S’il n’a pas le bac suivi de plus six Son potager a cent pieds de salade Qui croissent entre radis et cassis Sans avoir rendu personne malade.
« Je sais retourner, sillonner, biner La terre noire à qui je donne à boire Et sans me presser mais sans lambiner Je sème assez pour surseoir au déboire. »
Il eut aisément son certificat D’expert jardinier en belle laitue Qu’il soulève d’un geste délicat Quand le profane l’arrache et la tue.
Il n’obtint pas le baccalauréat Mais décrocha le soleil et la lune Qu’un Dieu méconnu aux doigts d’or créa En donnant à l’un ce que n’eut pas l’une.
Son métier s’achève au pied du grand soir Quand vient le voir son ami rouge-gorge : « Petit homme, il est l’heure de t’asseoir, Moi, je vole et toi tu t’appelles George
Courbé sur le sol en parlant à la Plante muette et que tu sais sensible A ta voix ainsi qu’à celle d’Allah Trouant le cœur qui se croit invincible.
Il n’est pas besoin de passer le bac Quand l’enfant apprend la langue des anges Qui s’écoute dans une oeuvre de Bach Et dans le chant des pinsons, des mésanges. »
Le volatile cligne alors des yeux Et se pose sur une feuille verte Qu’il découpe un peu et l’emporte aux cieux Où le paradis a sa porte ouverte.
George retourne à sa maison sans rien D’autre que des pleurs intérieurs que verse Son âme pure de naïf terrien Qu’un échange avec l’oiseau bouleverse.
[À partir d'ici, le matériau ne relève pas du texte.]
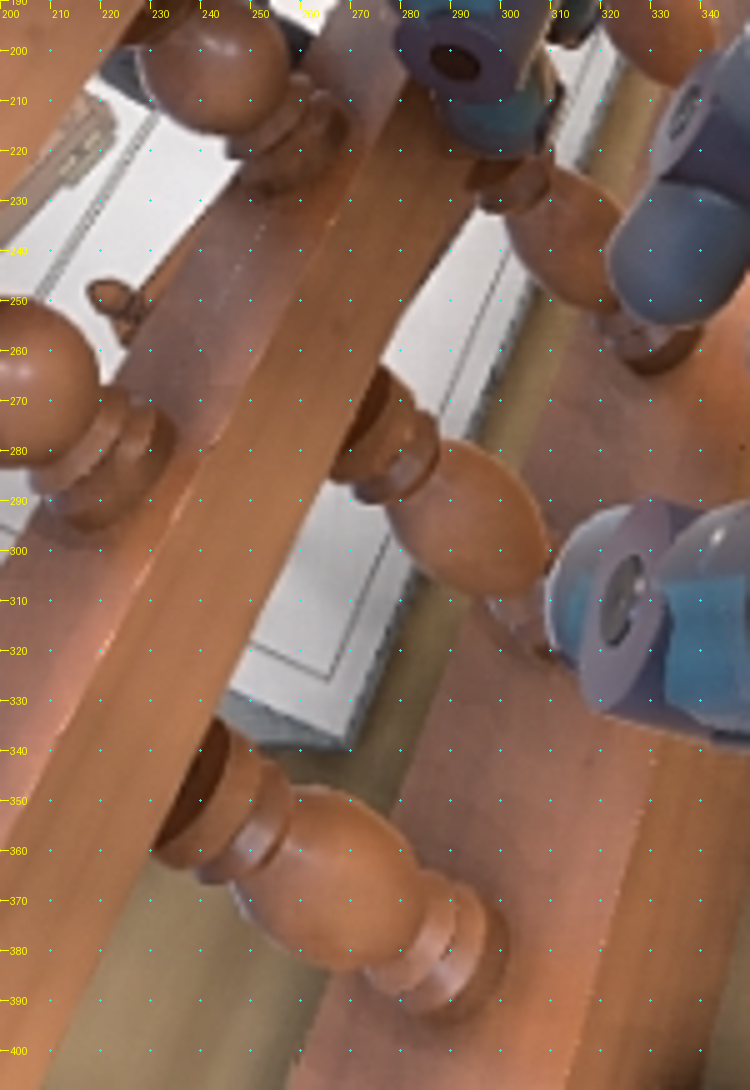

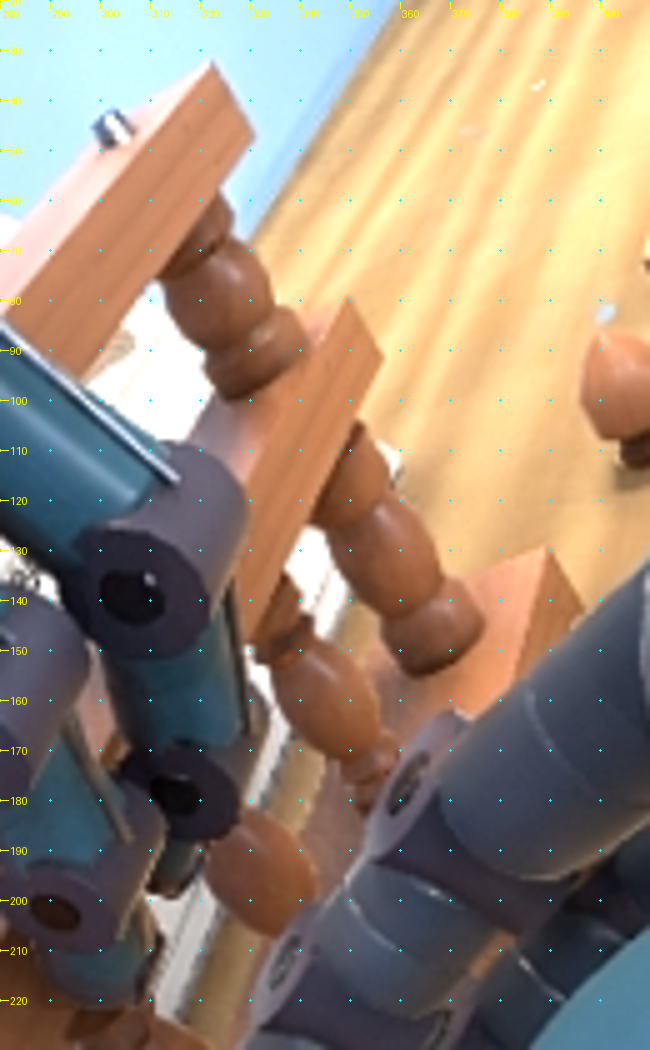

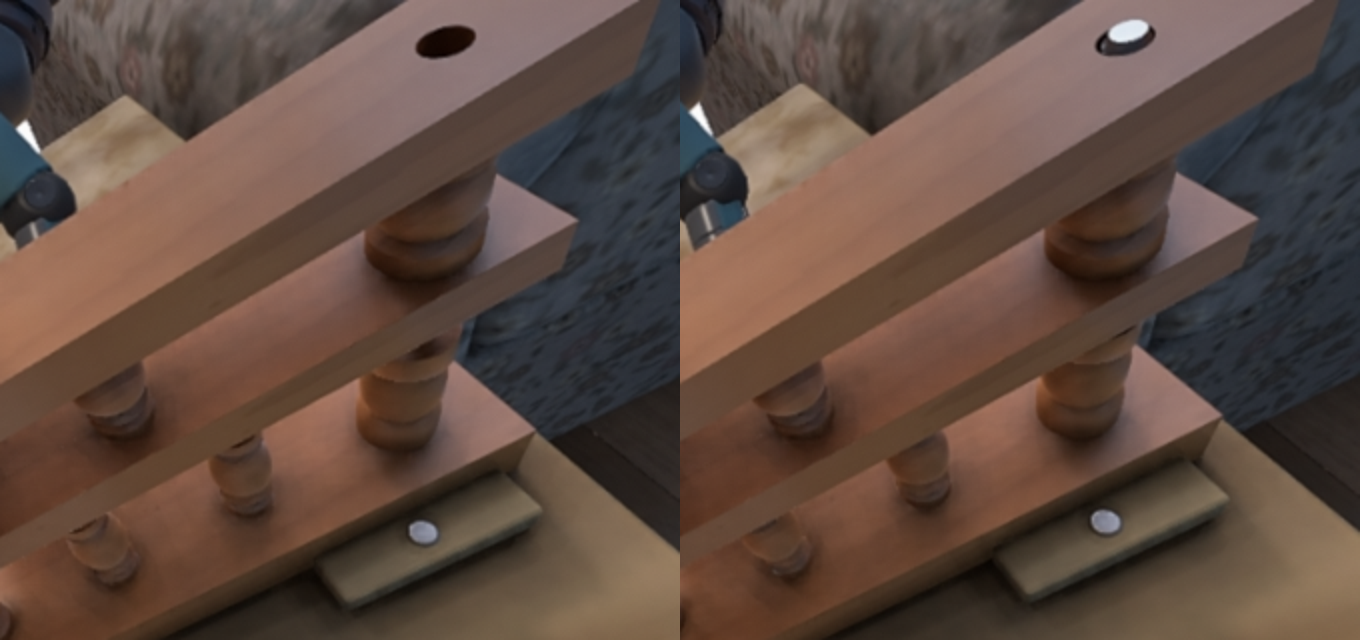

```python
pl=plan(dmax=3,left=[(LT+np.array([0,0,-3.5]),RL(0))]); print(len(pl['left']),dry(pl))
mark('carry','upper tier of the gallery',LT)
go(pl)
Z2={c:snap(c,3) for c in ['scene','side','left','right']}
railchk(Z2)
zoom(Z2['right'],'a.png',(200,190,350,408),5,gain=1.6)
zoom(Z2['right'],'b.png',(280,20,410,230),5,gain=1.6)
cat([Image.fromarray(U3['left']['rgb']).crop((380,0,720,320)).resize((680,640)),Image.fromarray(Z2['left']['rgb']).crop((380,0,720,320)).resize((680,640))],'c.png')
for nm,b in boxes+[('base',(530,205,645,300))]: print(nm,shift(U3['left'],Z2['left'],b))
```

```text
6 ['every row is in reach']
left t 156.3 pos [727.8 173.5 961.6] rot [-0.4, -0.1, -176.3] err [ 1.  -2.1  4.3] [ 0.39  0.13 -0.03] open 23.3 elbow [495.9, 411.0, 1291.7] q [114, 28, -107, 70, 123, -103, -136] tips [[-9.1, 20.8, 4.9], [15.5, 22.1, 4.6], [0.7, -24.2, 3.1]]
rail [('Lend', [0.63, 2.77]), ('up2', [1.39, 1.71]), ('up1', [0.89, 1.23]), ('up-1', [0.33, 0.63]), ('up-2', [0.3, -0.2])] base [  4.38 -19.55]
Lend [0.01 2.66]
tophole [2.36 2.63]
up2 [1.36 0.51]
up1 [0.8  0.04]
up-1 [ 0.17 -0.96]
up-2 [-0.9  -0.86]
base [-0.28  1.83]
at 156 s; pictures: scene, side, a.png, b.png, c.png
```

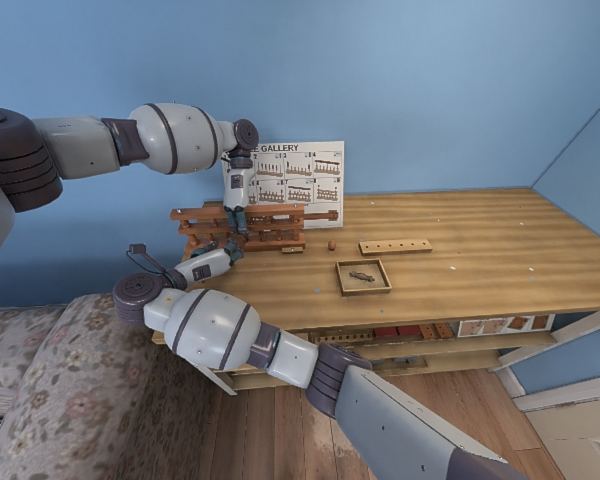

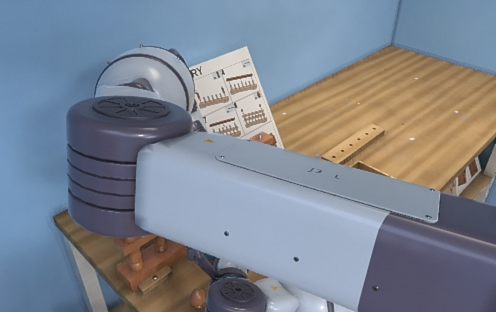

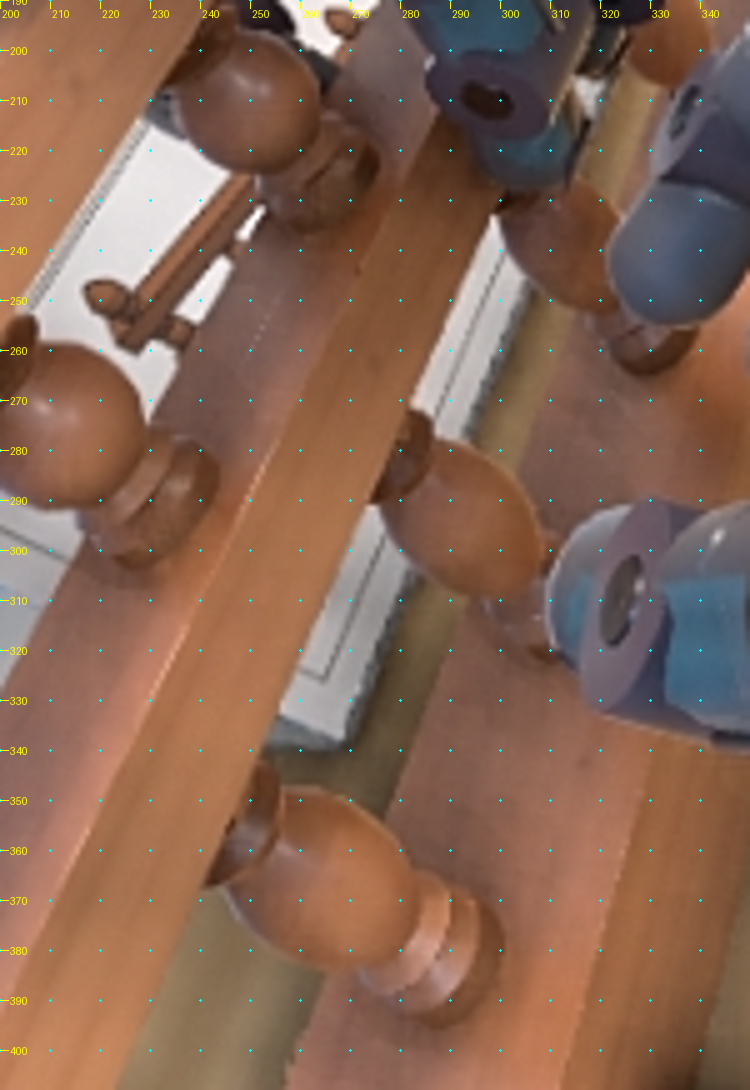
Si George s’était fait nommer Armand Et l’oiseau si beau merlette ou fauvette Les deux trouveraient sûrement charmant Qu’une salade s’appelât Yvette.
Pour le rouge gorge et George les vers Ne sont beaux et bons que vivant en terre Au chaud, bien couverts, étés comme hivers Et déshabillent Malherbe et Voltaire.
Si la vraie culture appartient aux champs, Tua le bouillon de Louis la rage ; Les savants ne sont pas des gens méchants Mais voudraient faire barrage à l’orage.
Lui, possède un bac rempli de bonne eau Qu’il sert à boire à ses plantes paisibles Et sait qu’il n’est qu’un pauvre péquenot Au comportement incompréhensible
A l’esprit fin des cadres diplômés Installés dans la strate supérieure Conscients, pourtant, de s’être formés A élaborer la graine meilleure.